4.  Even if you fail to kill Assad in an age of drone warfare it means that he can not show his face, sleep in the same bed or enjoy any of the perks or powers of his dictatorship.  He becomes Bin Laden without the cave

5.  It becomes almost impossible for a dictator to rule a nation while constantly in hiding.  It slowly destroys his command and control

6.  This creates a HUGE incentive to his generals to do the dirty work for us both for the financial reward and in fear that when the bomb or drone comes said general will die with him.

7.  It doesn’t reward the Islamists fighting Assad’s government.

8.  It’s the cheapest choice pricewise

And of course there are disadvantages

1.  This is a HUGE departure from international norms of acceptable behavior

2.  Once such a declaration is made the target is likely to surround themselves with human shields and the choice has to be made to kill him anyway (the right choice) or no.

3.  If the target chooses to go into hiding it may take months or years to carry out the attack.

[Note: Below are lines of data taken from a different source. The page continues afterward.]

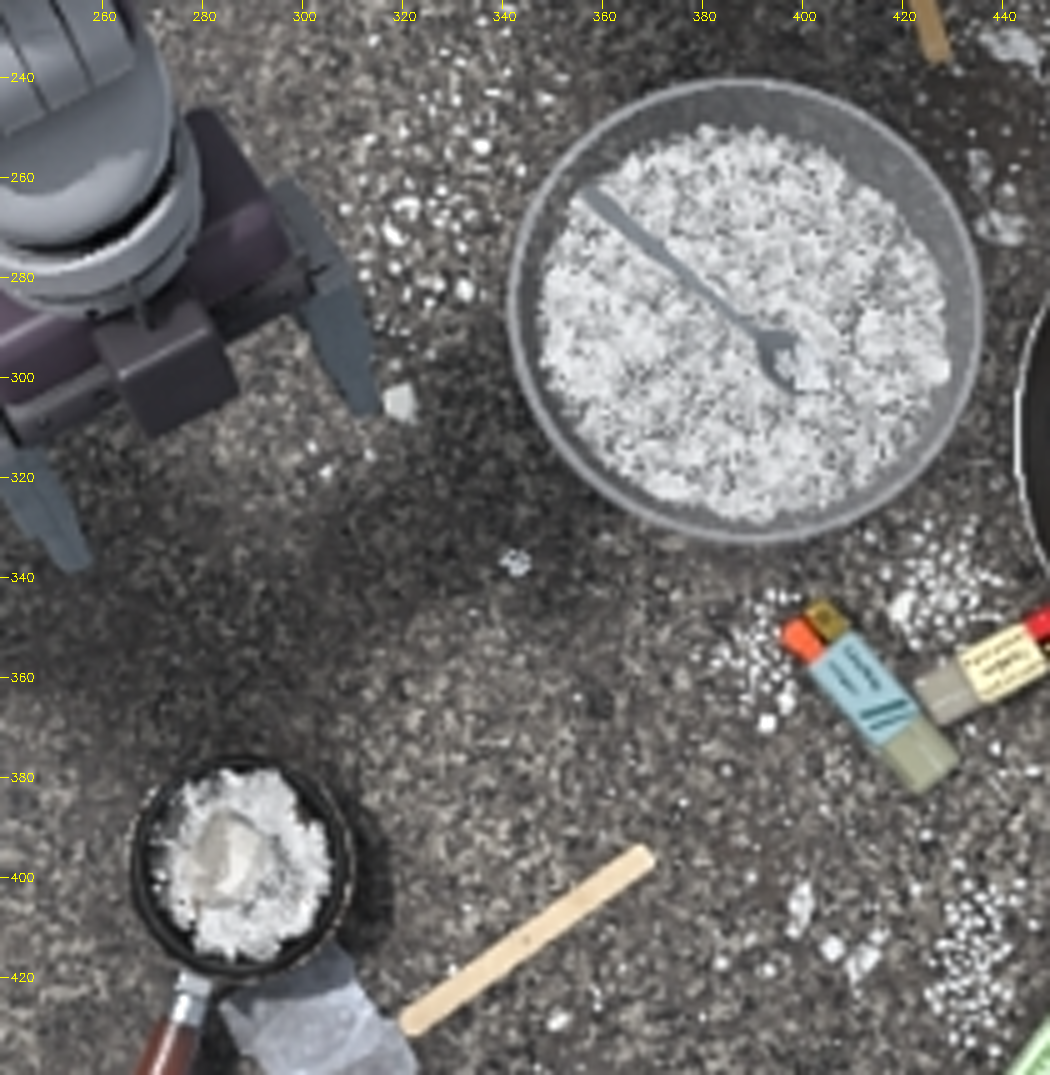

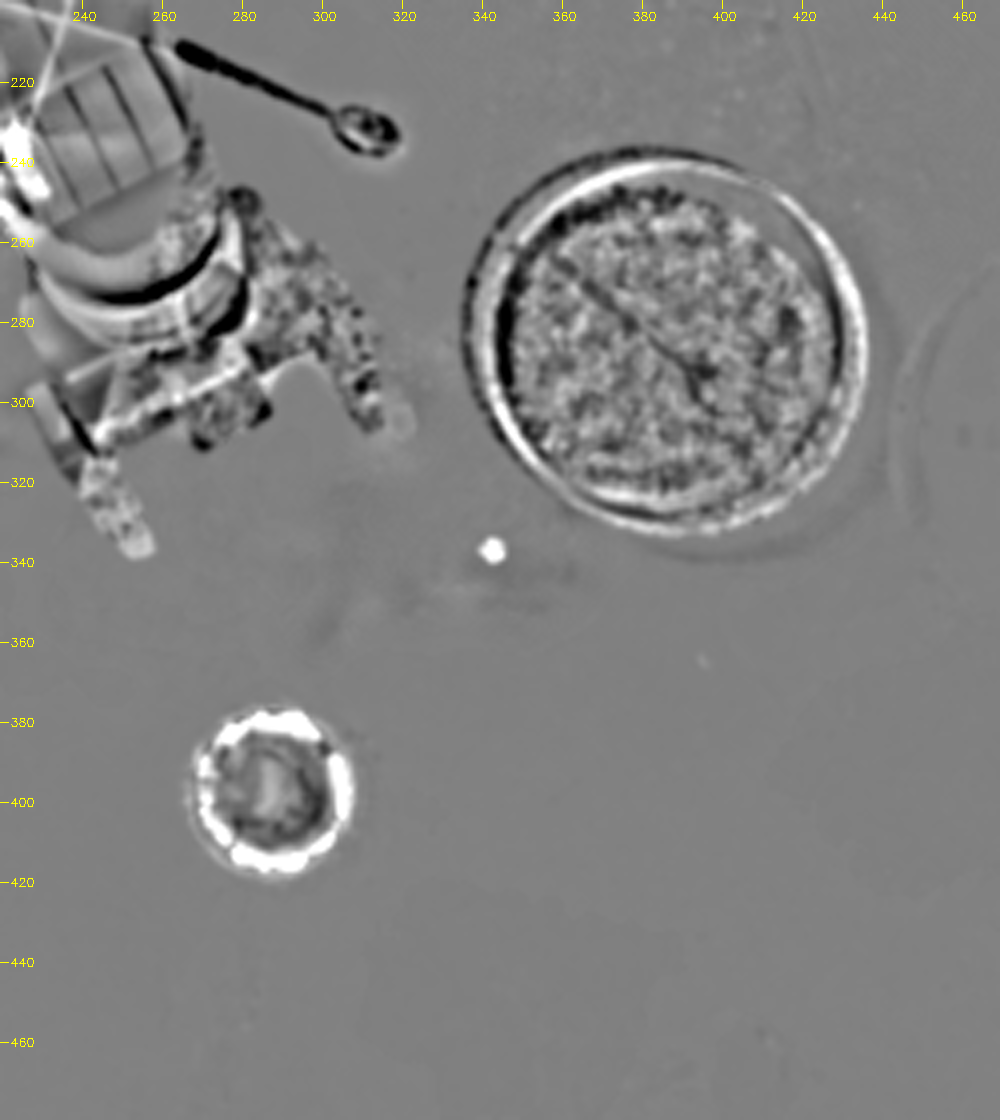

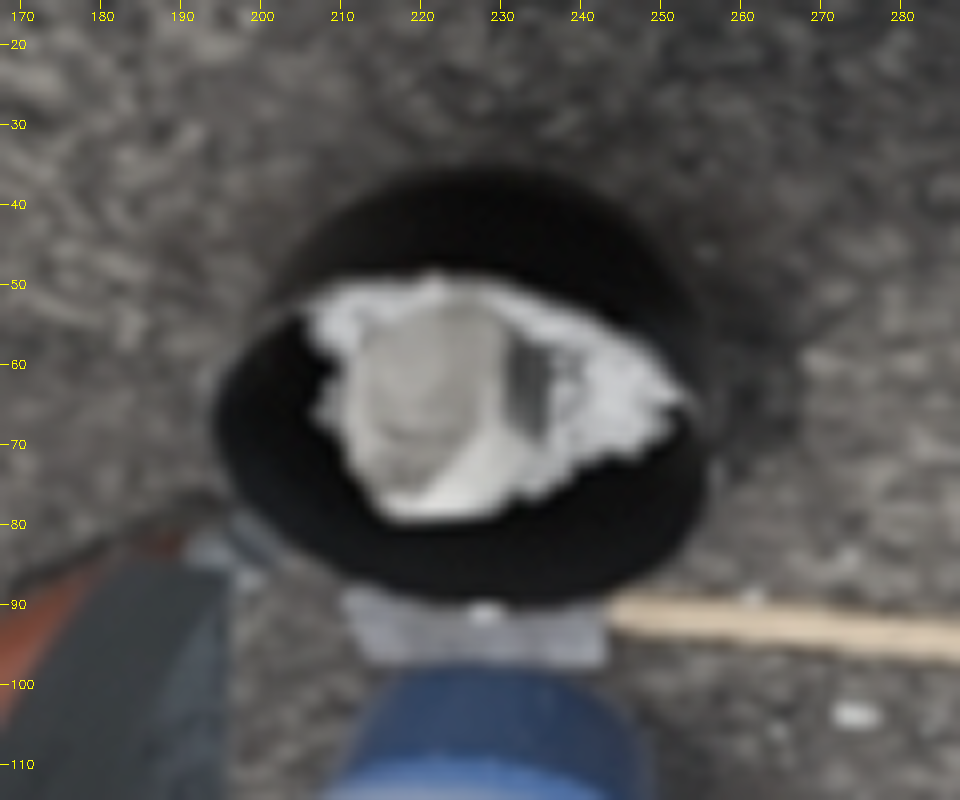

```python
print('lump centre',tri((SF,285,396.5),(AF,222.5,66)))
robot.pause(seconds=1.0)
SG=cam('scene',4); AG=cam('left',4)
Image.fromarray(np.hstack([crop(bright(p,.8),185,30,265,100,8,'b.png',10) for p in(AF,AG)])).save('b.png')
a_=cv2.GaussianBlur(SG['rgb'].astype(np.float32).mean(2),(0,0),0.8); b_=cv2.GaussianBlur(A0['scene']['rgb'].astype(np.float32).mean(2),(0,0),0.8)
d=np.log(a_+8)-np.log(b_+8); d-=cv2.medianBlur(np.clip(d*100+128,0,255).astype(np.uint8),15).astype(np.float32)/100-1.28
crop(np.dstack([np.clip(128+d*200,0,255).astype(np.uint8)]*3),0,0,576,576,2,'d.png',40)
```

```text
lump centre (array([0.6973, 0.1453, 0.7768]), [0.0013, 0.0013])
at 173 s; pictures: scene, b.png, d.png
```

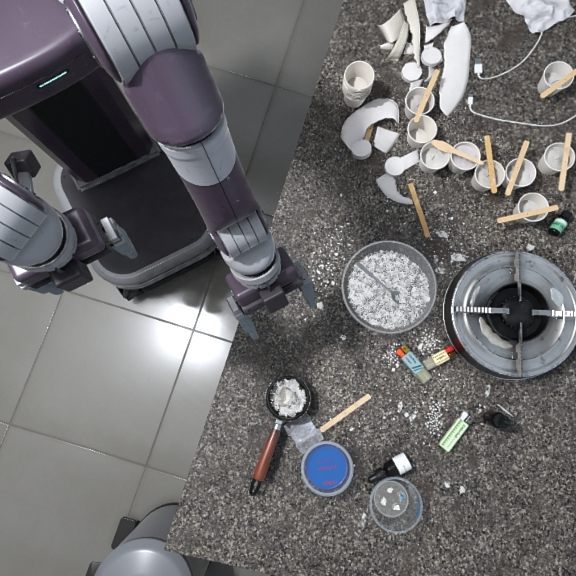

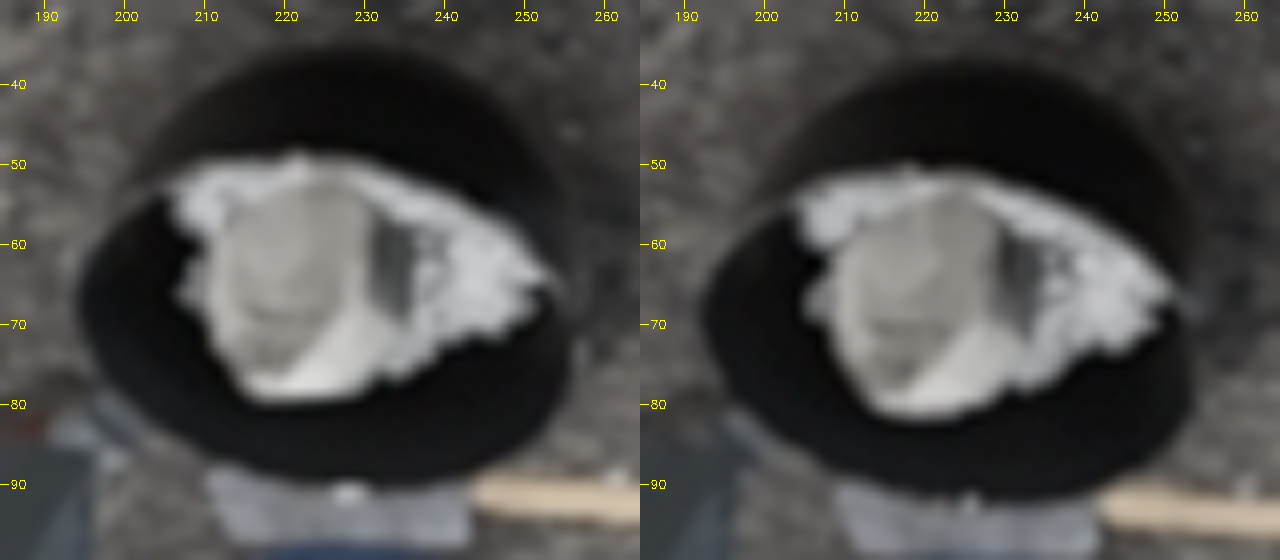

4.  There is a real possibility that the opponents of a dictator or ruler will use chemical weapons and slaughter thousands in order to turn their opponent into a target.


All of these three choices would directly assert the principle that the use of WMD carries a price to not only Assad but any person or country who considers deploying them.  Each of them have drawbacks but empowering Islamists in the Middle East in any way shape or form is not one of them.

And I have an odd feeling that it is the reason why none of these options are acceptable to the administration.